QUINTO.- Pero es más, aun considerando a efectos dialécticos que cupiera considerar que la plaza de garaje es un posible domicilio de los previstos en el artículo 5 de la Ley de Arbitraje , tampoco consta que se haya realizado una indagación razonable del posible domicilio del hoy demandante de nulidad.

Aparte de que dicha indagación razonable habría de llevar, en primer término, y como se indicaba, a consultar los datos del Registro mercantil, cabe añadir que además aporta el actor como documento 5 correo electrónico dirigido a la entidad administradora, en la que se autoriza al administrador para que represente al Sr. Leopoldo en la junta a celebrar el 28 de noviembre de 2009, indicándose que el mismo era propietario de las plazas de garaje objeto de autos. Por tanto, de haberse efectuado una indagación razonable, recabando de la demandante un posible domicilio del demandado, ello podría haber puesto de manifiesto que las comunicaciones relativas a las plazas de garaje podían ser dirigidas al correo electrónico por virtud del cual se delegaba en el administrador de la comunidad para intervenir en la junta en nombre de las plazas de garaje objeto de autos.

Cierto es que en la junta que se celebró el 28 de noviembre de 2009 figura el Sr.
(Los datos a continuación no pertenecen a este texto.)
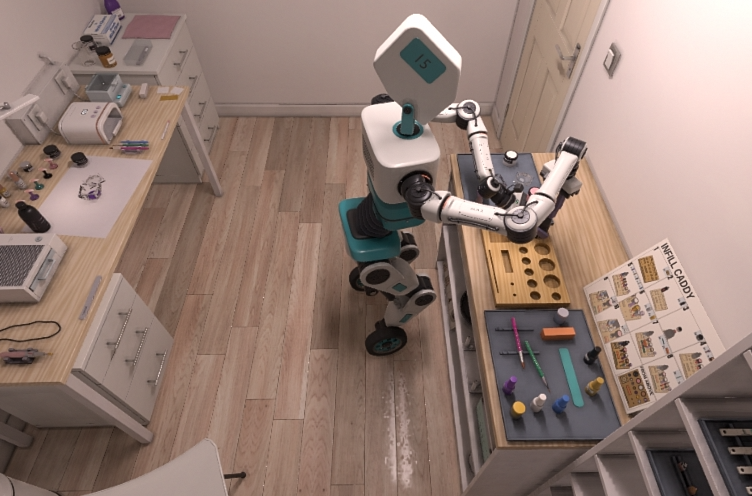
Leopoldo como propietario del piso, y no de las plazas de garaje, pero en todo caso la comunicación anteriormente referida pone de manifiesto que la administración de la comunidad tenía datos que ponían de relieve la existencia de un medio de comunicar con quien afirmaba ser propietario de las plazas de garaje.
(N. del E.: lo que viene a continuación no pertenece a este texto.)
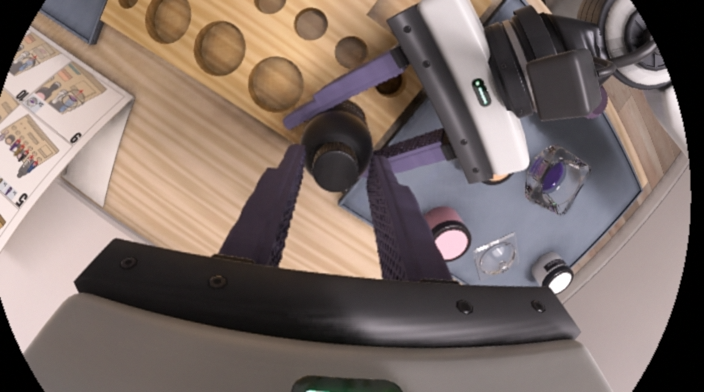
SEXTO.- Con arreglo a lo dispuesto en el artículo 394 de la Ley de Enjuiciamiento Civil , y siendo estimatoria la presente resolución de las pretensiones del actor, procede imponer a la demandada el pago de las costas causadas en este procedimiento.

Vistos los artículos citados y demás de general y pertinente aplicación

Fallo

Que DEBEMOS ESTIMAR Y ESTIMAMOS la demanda de nulidad del laudo arbitral de 13 de julio de 2010 interpuesta por ASECON TELIN, S.L. habiendo sido demandada en el presente procedimiento URBANIZACIÓN OLIVO DE ORO - BRISAS DEL FARO, declarando la nulidad del referido laudo arbitral, imponiendo a la demandada el pago de las costas causadas en este procedimiento.

Contra la presente resolución no cabe recurso, sin perjuicio, si se interpusiese, de dar al mismo la tramitación procesal oportuna, pudiendo formularse, en su caso, el correspondiente recurso de queja.

Así, por esta nuestra Sentencia, de la que se unirá certificación al rollo de Sala y se notificará a las partes conforme a lo dispuesto en el artículo 208.4 de la L.E.C . 1/2000, lo pronunciamos, mandamos y firmamos.

PUBLICACION.- Dada y pronunciada fue la anterior Sentencia por los Ilmos. Sres. Magistrados que la firman y leída por el Ilmo. Magistrado Ponente en el mismo día de su fecha, de lo que yo la Secretaria certifico.